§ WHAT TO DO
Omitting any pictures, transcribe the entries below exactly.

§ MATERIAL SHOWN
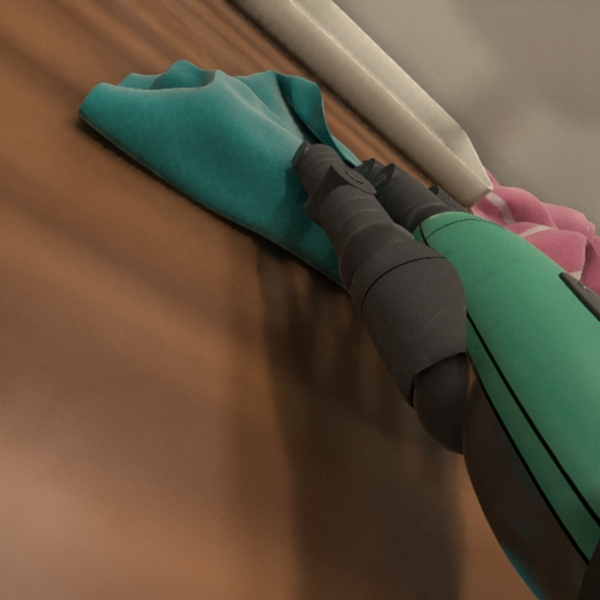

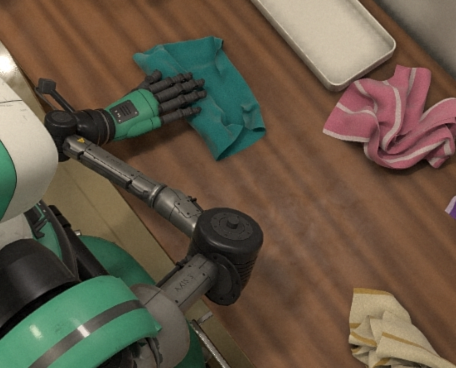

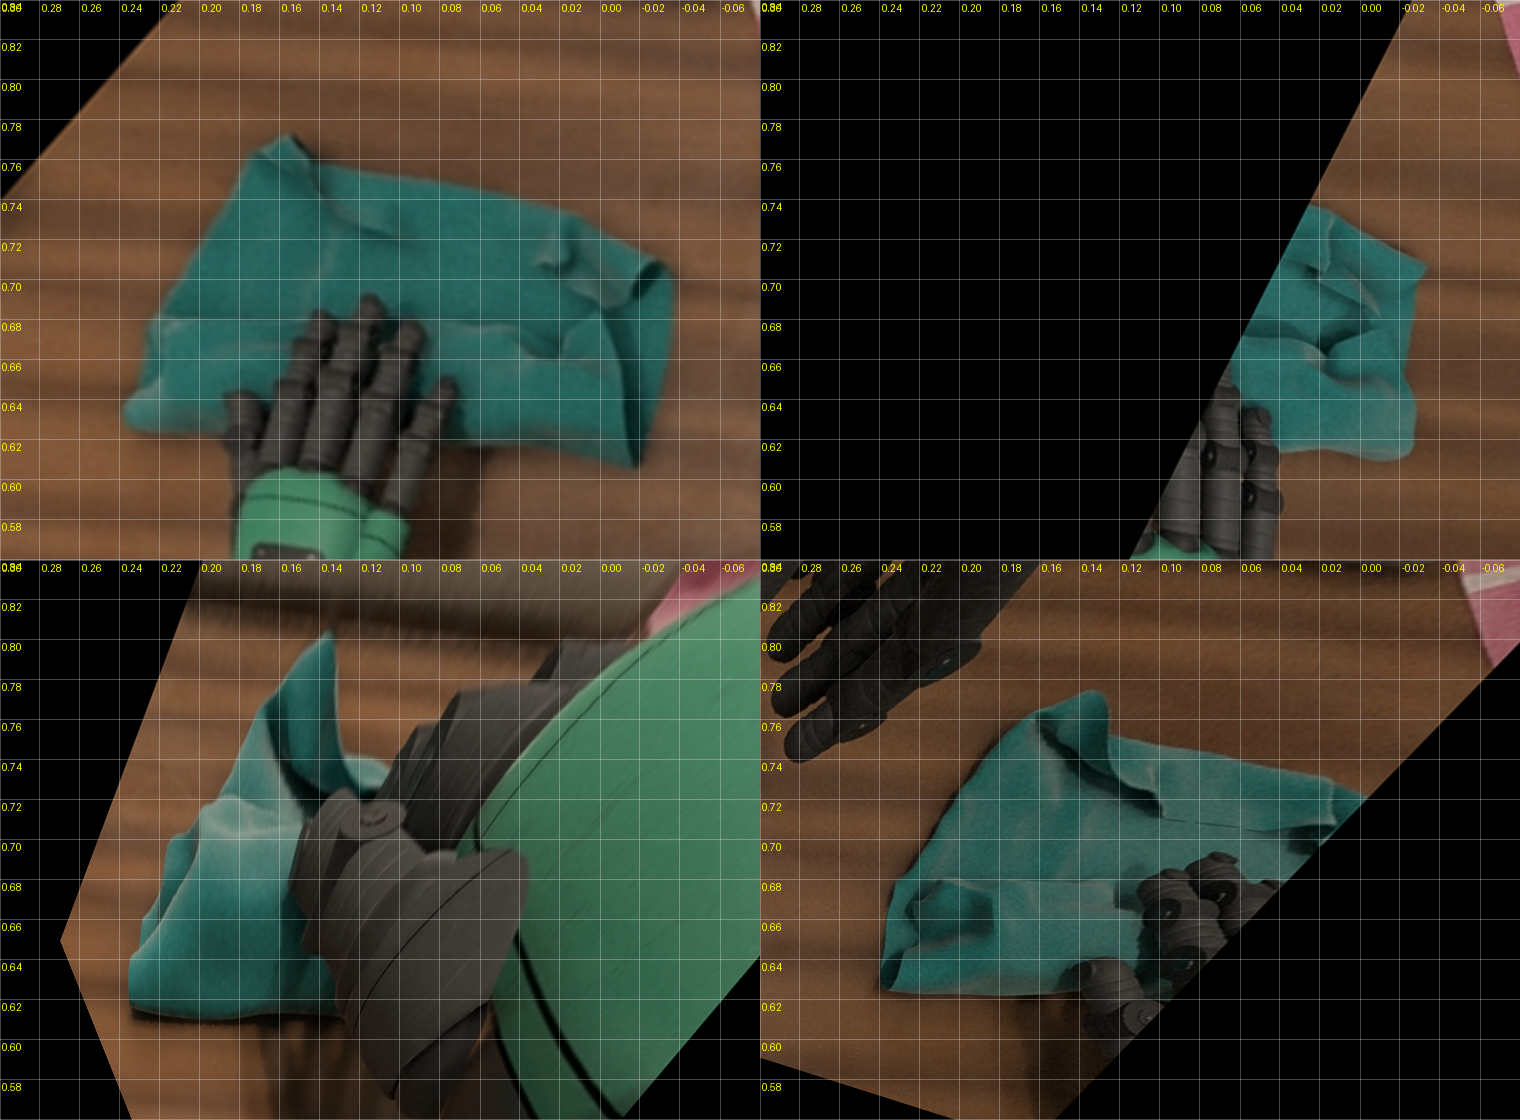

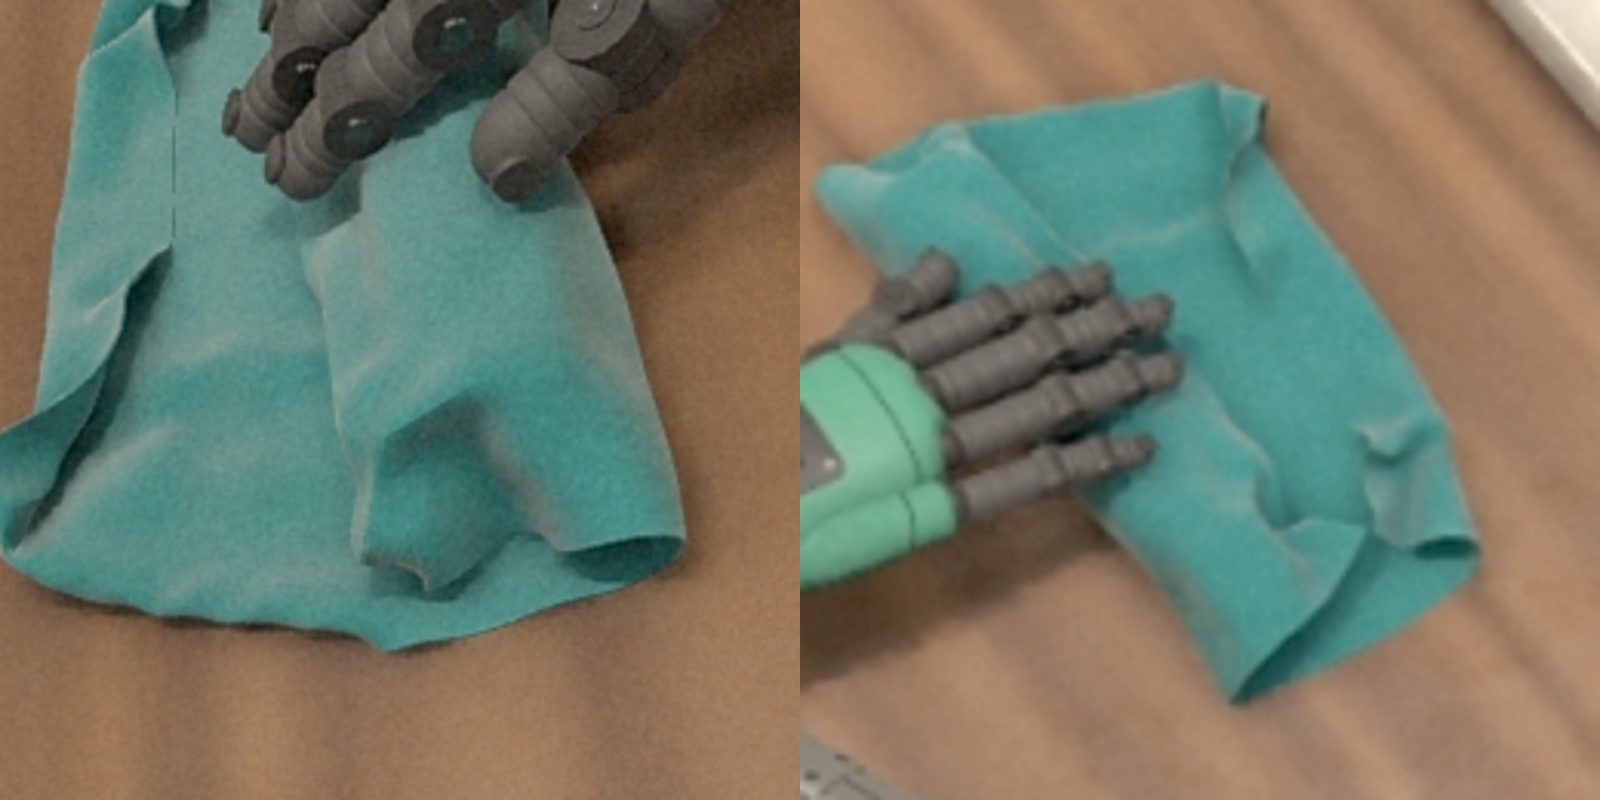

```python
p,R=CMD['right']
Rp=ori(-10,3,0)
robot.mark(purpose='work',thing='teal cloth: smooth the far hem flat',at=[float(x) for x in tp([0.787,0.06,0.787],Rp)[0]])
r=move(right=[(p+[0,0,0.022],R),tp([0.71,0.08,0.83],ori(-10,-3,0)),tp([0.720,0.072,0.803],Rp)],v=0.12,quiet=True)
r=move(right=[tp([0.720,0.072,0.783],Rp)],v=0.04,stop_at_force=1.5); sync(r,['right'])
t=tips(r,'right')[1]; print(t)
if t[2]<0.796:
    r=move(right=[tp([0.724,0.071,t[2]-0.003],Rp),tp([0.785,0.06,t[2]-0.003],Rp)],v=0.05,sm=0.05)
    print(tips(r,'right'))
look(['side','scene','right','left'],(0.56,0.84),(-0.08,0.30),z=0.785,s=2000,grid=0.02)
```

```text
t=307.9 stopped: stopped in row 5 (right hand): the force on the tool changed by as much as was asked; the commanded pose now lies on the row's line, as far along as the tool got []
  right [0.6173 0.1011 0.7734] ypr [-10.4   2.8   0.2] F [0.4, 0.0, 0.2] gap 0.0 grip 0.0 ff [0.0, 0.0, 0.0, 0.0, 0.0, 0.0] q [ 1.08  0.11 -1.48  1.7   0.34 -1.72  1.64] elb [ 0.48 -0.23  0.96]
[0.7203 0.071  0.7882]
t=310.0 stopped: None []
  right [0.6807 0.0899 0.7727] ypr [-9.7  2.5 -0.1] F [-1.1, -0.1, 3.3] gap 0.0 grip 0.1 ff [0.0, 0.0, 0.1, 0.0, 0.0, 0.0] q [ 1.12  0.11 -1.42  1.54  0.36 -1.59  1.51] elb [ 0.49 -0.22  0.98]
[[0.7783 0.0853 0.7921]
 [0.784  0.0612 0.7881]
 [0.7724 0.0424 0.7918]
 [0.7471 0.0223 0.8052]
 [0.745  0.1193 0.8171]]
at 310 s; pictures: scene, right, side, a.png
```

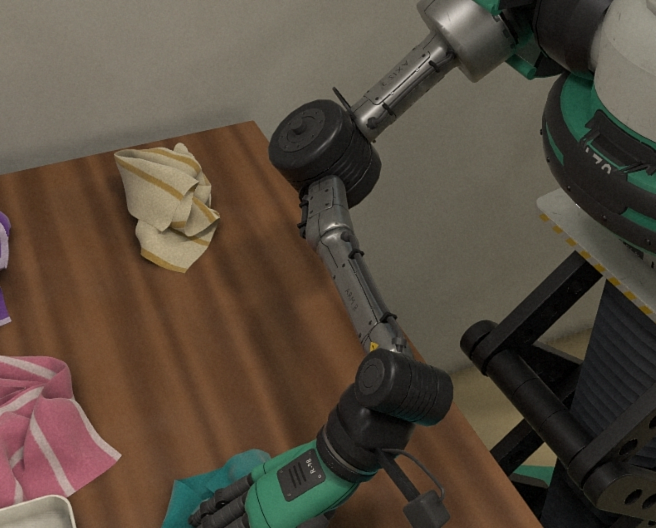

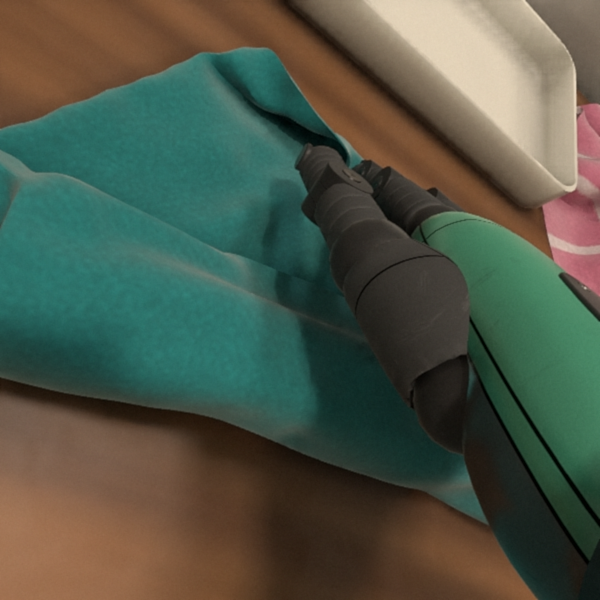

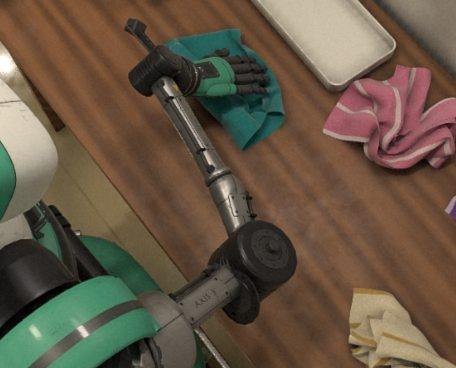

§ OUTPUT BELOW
```python
p,R=CMD['right']
Rp=ori(-10,3,0)
robot.mark(purpose='work',thing='teal cloth: smooth the far hem flat',at=[float(x) for x in tp([0.787,0.06,0.787],Rp)[0]])
r=move(right=[(p+[0,0,0.022],R),tp([0.71,0.08,0.83],ori(-10,-3,0)),tp([0.720,0.072,0.803],Rp)],v=0.12,quiet=True)
r=move(right=[tp([0.720,0.072,0.783],Rp)],v=0.04,stop_at_force=1.5); sync(r,['right'])
t=tips(r,'right')[1]; print(t)
if t[2]<0.796:
    r=move(right=[tp([0.724,0.071,t[2]-0.003],Rp),tp([0.785,0.06,t[2]-0.003],Rp)],v=0.05,sm=0.05)
    print(tips(r,'right'))
look(['side','scene','right','left'],(0.56,0.84),(-0.08,0.30),z=0.785,s=2000,grid=0.02)
```

```text
t=307.9 stopped: stopped in row 5 (right hand): the force on the tool changed by as much as was asked; the commanded pose now lies on the row's line, as far along as the tool got []
  right [0.6173 0.1011 0.7734] ypr [-10.4   2.8   0.2] F [0.4, 0.0, 0.2] gap 0.0 grip 0.0 ff [0.0, 0.0, 0.0, 0.0, 0.0, 0.0] q [ 1.08  0.11 -1.48  1.7   0.34 -1.72  1.64] elb [ 0.48 -0.23  0.96]
[0.7203 0.071  0.7882]
t=310.0 stopped: None []
  right [0.6807 0.0899 0.7727] ypr [-9.7  2.5 -0.1] F [-1.1, -0.1, 3.3] gap 0.0 grip 0.1 ff [0.0, 0.0, 0.1, 0.0, 0.0, 0.0] q [ 1.12  0.11 -1.42  1.54  0.36 -1.59  1.51] elb [ 0.49 -0.22  0.98]
[[0.7783 0.0853 0.7921]
 [0.784  0.0612 0.7881]
 [0.7724 0.0424 0.7918]
 [0.7471 0.0223 0.8052]
 [0.745  0.1193 0.8171]]
at 310 s; pictures: scene, right, side, a.png
```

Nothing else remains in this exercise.